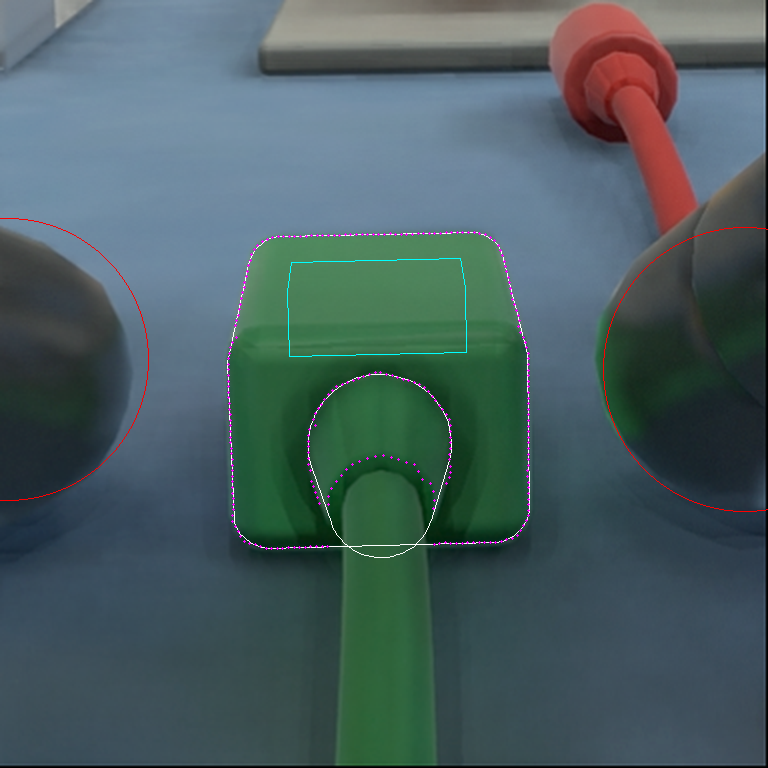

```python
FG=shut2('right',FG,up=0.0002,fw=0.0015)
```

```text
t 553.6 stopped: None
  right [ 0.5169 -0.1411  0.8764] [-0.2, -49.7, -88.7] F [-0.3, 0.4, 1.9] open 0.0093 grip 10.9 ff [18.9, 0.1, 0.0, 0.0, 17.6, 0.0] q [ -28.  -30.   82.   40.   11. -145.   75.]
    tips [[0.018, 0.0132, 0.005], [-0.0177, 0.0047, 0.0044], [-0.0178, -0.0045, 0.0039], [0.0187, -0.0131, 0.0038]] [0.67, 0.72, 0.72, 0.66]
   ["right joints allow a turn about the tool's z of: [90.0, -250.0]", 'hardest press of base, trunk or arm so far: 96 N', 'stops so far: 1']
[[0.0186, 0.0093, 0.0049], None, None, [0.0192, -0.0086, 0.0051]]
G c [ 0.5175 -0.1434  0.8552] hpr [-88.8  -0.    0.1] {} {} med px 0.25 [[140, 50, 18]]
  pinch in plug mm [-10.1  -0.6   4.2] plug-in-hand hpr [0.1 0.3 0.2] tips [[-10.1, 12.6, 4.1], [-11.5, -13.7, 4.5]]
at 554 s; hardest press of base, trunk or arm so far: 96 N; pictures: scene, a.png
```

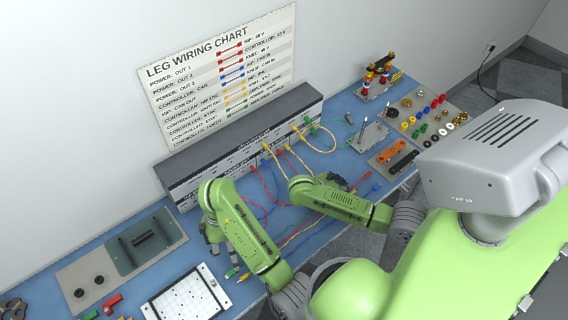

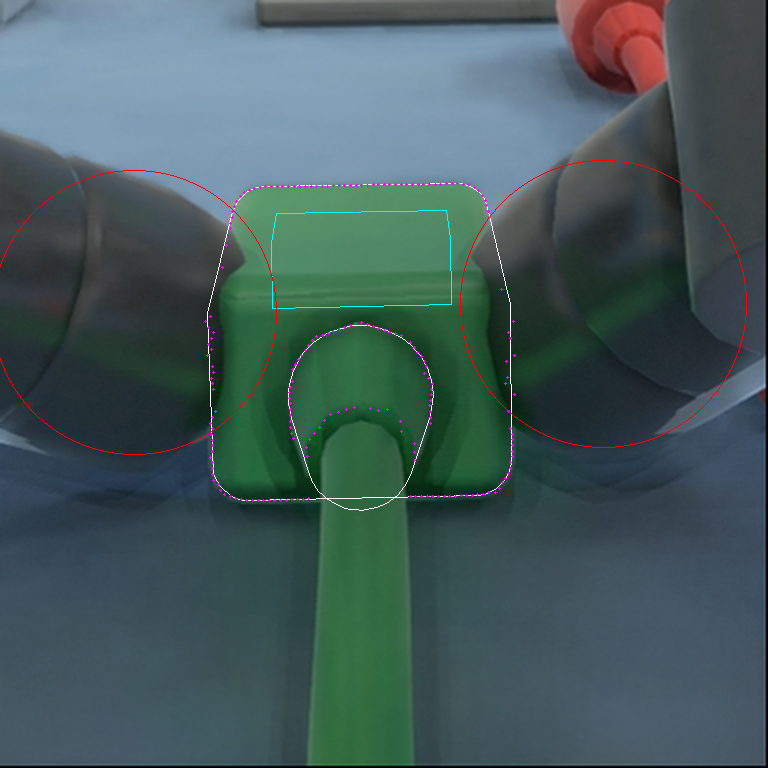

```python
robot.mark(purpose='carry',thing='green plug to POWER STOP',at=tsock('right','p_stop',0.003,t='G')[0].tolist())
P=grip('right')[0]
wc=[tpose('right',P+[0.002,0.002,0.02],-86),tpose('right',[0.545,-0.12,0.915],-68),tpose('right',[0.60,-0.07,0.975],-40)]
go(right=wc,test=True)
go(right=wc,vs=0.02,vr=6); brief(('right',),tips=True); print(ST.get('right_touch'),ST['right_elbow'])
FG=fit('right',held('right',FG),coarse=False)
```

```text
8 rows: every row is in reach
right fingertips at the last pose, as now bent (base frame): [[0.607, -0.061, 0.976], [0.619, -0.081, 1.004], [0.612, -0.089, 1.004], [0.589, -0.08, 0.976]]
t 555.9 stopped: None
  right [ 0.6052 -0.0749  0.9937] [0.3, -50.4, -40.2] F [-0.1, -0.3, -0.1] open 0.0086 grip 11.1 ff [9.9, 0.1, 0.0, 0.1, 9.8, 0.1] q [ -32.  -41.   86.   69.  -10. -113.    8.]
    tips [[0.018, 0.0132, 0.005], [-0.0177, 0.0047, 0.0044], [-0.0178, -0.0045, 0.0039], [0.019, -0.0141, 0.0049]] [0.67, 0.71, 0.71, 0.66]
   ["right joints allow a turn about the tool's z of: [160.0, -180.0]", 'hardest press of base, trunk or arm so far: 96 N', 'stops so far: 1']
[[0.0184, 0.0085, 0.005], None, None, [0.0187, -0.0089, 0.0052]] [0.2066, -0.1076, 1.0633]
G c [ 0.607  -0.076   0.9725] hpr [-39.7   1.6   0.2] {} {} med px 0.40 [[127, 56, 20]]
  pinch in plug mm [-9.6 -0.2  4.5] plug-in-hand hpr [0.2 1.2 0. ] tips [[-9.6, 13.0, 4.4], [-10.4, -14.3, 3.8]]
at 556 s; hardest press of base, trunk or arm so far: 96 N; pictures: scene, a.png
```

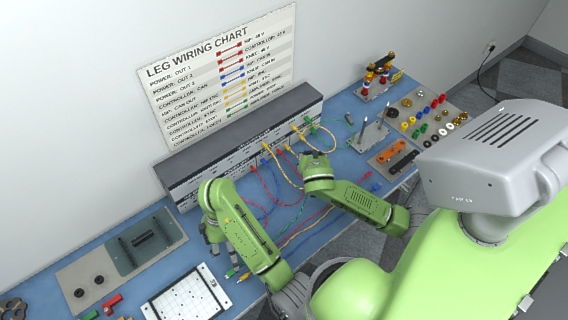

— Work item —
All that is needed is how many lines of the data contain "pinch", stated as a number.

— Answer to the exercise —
2